Dalam melakukan diskresi, jangan dilakukan sendiri, tetapi dilakukan atas dasar kewenangan dan persetujuan atasan. UU 30 tahun 2014
Dalam hal melakukan inovasi, jangan melakukan sendiri, tetapi perlu persetujuan LKPP. ( Peraturan LKPP nomor 19 tahun 2018 )
UU 30 TAHUN 2014
Diskresi adalah Keputusan dan/atau Tindakan yang ditetapkan dan/atau dilakukan oleh Pejabat Pemerintahan untuk mengatasi persoalan konkret yang dihadapi dalam penyelenggaraan pemerintahan dalam hal peraturan perundang- undangan yang memberikan pilihan, tidak mengatur, tidak lengkap atau tidak jelas, dan/atau adanya stagnasi pemerintahan
PASAL 22
(1). Diskresi hanya dapat dilakukan oleh Pejabat Pemerintahan yang berwenang.
(2). Setiap penggunaan Diskresi Pejabat Pemerintahan bertujuan untuk:
-
- melancarkan penyelenggaraan pemerintahan;
- mengisi kekosongan hukum;
- memberikan kepastian hukum; dan
- mengatasi stagnasi pemerintahan dalam keadaan tertentu guna kemanfaatan dan kepentingan umum.
Pasal 23
Diskresi Pejabat Pemerintahan meliputi:
- pengambilan Keputusan dan/atau Tindakan berdasarkan ketentuan peraturan perundang- undangan yang memberikan suatu pilihan Keputusan dan/atau Tindakan;
- pengambilan Keputusan dan/atau Tindakan karena peraturan perundang-undangan tidak mengatur;
- pengambilan Keputusan dan/atau Tindakan karena peraturan perundang-undangan tidak lengkap atau tidak jelas; dan
- pengambilan Keputusan dan/atau Tindakan karena adanya stagnasi pemerintahan guna kepentingan yang lebih luas.
Pasal 24
Pejabat Pemerintahan yang menggunakan Diskresi harus memenuhi syarat:
- sesuai dengan tujuan Diskresi sebagaimana dimaksud dalam Pasal 22 ayat (2);
- tidak bertentangan dengan ketentuan peraturan perundang-undangan;
- sesuai dengan AUPB;
- berdasarkan alasan-alasan yang objektif;
- tidak menimbulkan Konflik Kepentingan; dan
- dilakukan dengan iktikad baik.
Pasal 25
(1) Penggunaan Diskresi yang berpotensi mengubah alokasi anggaran wajib memperoleh persetujuan dari Atasan Pejabat sesuai dengan ketentuan peraturan perundang-undangan.

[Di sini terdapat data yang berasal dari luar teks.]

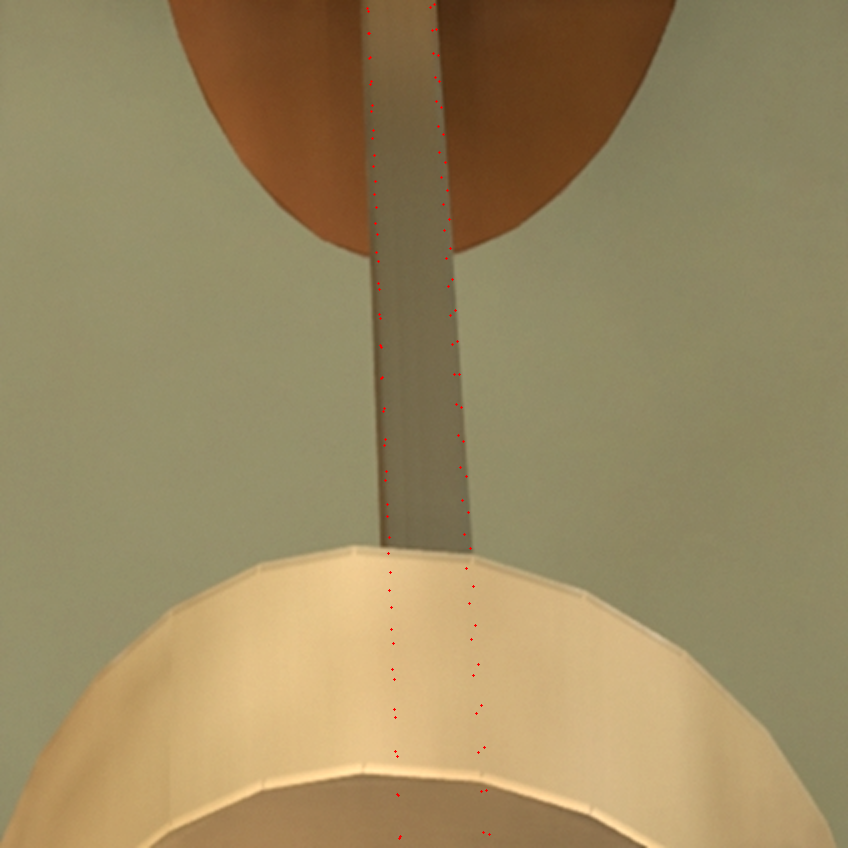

(2) Persetujuan sebagaimana dimaksud pada ayat (1) dilakukan apabila penggunaan Diskresi berdasarkan ketentuan Pasal 23 huruf a, huruf b, dan huruf c serta menimbulkan akibat hukum yang berpotensi membebani keuangan negara.

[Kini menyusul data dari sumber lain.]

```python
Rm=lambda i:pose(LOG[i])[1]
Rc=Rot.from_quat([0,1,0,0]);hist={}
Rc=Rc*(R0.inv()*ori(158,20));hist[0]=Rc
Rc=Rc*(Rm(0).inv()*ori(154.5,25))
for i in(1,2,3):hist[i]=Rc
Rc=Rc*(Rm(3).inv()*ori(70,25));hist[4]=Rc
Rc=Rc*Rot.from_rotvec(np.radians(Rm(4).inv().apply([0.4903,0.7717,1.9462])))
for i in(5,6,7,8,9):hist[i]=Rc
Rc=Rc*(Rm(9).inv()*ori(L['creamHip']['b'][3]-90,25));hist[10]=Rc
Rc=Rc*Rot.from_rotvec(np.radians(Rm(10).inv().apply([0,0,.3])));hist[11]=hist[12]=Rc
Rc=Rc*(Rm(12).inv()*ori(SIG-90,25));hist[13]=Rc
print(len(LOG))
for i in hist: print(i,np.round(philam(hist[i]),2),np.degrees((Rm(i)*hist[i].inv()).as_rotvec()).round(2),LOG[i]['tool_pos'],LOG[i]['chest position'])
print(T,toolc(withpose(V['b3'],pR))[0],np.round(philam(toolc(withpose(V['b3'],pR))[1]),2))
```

(3) Dalam hal penggunaan Diskresi menimbulkan keresahan masyarakat, keadaan darurat, mendesak dan/atau terjadi bencana alam, Pejabat Pemerintahan wajib memberitahukan kepada Atasan Pejabat sebelum penggunaan Diskresi dan melaporkan kepada Atasan Pejabat setelah penggunaan Diskresi.
(4) Pemberitahuan sebelum penggunaan Diskresi sebagaimana dimaksud pada ayat (3) dilakukan apabila penggunaan Diskresi berdasarkan ketentuan dalam Pasal 23 huruf d yang berpotensi menimbulkan keresahan masyarakat.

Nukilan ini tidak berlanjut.